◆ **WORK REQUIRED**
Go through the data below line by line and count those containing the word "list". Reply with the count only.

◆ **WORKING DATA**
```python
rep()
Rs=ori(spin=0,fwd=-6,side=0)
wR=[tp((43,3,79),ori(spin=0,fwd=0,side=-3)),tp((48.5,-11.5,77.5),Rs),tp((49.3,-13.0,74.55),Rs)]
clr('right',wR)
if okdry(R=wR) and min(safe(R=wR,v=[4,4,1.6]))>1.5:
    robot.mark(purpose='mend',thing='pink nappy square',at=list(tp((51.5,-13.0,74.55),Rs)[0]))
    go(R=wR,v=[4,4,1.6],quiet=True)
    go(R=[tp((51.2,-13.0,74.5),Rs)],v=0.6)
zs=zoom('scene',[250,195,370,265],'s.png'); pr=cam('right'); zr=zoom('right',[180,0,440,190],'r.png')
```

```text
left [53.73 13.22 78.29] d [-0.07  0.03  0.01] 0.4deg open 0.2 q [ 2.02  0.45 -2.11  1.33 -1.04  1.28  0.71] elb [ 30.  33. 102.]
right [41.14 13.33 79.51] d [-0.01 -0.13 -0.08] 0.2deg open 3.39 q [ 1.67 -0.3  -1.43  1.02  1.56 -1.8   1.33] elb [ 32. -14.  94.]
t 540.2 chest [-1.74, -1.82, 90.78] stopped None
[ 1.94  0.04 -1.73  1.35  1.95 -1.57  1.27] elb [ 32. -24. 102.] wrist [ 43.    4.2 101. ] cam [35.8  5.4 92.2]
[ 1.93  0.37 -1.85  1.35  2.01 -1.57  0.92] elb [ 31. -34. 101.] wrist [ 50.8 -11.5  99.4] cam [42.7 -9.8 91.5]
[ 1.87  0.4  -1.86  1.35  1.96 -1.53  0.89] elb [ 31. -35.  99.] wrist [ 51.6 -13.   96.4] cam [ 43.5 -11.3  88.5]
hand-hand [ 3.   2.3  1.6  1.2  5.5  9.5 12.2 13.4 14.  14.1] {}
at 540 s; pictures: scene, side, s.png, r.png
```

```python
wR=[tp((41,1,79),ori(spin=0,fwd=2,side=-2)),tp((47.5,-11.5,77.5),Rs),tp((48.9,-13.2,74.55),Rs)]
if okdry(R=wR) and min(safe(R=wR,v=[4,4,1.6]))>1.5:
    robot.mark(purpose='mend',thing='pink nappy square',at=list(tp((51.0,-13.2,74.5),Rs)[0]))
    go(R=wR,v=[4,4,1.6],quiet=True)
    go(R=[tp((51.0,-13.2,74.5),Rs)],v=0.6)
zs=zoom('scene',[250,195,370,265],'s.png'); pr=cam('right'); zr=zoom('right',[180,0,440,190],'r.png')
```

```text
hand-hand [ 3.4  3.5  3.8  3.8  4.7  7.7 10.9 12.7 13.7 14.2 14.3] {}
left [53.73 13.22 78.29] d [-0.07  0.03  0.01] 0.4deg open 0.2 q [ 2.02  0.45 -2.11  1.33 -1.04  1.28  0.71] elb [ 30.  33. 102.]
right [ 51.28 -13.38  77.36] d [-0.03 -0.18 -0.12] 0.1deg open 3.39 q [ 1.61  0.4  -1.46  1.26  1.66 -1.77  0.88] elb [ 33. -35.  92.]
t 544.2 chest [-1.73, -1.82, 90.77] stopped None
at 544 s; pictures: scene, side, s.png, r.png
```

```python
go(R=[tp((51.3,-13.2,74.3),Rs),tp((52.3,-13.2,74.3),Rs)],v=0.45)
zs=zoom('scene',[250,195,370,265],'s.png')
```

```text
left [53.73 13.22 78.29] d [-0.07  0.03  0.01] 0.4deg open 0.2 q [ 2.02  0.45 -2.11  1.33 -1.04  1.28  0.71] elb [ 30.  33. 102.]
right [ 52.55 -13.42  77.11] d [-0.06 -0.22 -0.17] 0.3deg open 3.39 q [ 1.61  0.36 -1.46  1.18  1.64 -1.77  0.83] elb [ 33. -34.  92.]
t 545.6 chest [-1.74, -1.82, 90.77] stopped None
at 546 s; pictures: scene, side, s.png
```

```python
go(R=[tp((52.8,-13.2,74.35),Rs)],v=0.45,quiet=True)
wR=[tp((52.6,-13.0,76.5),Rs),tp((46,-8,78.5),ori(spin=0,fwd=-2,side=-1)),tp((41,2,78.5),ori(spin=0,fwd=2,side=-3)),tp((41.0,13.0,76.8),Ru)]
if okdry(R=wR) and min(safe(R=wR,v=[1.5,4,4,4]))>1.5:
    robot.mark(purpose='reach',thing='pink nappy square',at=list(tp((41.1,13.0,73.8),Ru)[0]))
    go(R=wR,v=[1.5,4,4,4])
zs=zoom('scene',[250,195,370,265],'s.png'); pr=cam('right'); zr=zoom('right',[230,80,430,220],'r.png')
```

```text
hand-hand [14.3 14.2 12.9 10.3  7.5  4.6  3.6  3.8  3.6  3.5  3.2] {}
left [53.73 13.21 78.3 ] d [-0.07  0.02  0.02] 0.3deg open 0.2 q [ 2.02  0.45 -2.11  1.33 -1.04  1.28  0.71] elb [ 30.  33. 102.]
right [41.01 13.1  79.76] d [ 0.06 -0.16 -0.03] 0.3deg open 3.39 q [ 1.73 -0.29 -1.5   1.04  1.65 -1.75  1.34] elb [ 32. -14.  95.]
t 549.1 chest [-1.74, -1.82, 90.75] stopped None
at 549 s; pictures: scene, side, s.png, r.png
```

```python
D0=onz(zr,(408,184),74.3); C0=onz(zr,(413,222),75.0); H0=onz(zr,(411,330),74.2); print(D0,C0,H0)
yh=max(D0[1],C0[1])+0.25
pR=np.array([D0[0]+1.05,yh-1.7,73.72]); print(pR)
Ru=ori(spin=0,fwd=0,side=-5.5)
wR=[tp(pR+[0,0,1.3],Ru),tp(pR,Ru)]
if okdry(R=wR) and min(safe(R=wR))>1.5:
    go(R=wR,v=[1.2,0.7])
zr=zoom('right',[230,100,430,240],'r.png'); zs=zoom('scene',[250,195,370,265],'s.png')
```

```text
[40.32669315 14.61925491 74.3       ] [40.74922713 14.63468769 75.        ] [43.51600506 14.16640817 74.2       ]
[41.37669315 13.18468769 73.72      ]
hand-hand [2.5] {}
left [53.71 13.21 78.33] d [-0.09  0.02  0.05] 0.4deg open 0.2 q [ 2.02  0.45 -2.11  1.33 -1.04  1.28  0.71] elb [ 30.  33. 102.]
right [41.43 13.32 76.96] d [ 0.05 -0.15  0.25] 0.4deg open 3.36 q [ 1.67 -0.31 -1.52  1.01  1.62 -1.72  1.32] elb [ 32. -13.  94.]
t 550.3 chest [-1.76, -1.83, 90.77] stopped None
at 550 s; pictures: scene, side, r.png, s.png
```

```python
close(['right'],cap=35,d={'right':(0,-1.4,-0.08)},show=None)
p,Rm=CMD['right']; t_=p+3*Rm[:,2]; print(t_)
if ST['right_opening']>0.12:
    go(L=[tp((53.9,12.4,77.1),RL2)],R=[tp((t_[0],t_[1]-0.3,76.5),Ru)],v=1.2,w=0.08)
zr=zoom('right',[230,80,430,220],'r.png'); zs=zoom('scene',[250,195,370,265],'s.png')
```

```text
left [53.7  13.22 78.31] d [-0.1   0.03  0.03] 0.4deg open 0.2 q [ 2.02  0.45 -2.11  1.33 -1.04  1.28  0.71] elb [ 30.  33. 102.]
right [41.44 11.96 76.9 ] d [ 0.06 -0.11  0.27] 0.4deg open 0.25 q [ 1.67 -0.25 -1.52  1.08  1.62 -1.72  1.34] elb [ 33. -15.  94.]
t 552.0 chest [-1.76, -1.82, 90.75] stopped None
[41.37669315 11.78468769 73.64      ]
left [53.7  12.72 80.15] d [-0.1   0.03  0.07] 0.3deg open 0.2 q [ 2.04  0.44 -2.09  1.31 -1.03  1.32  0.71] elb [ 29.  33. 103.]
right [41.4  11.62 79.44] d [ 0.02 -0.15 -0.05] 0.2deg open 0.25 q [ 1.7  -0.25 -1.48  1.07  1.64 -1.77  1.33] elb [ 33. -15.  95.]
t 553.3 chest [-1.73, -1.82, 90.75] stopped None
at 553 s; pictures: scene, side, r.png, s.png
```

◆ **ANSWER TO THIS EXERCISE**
3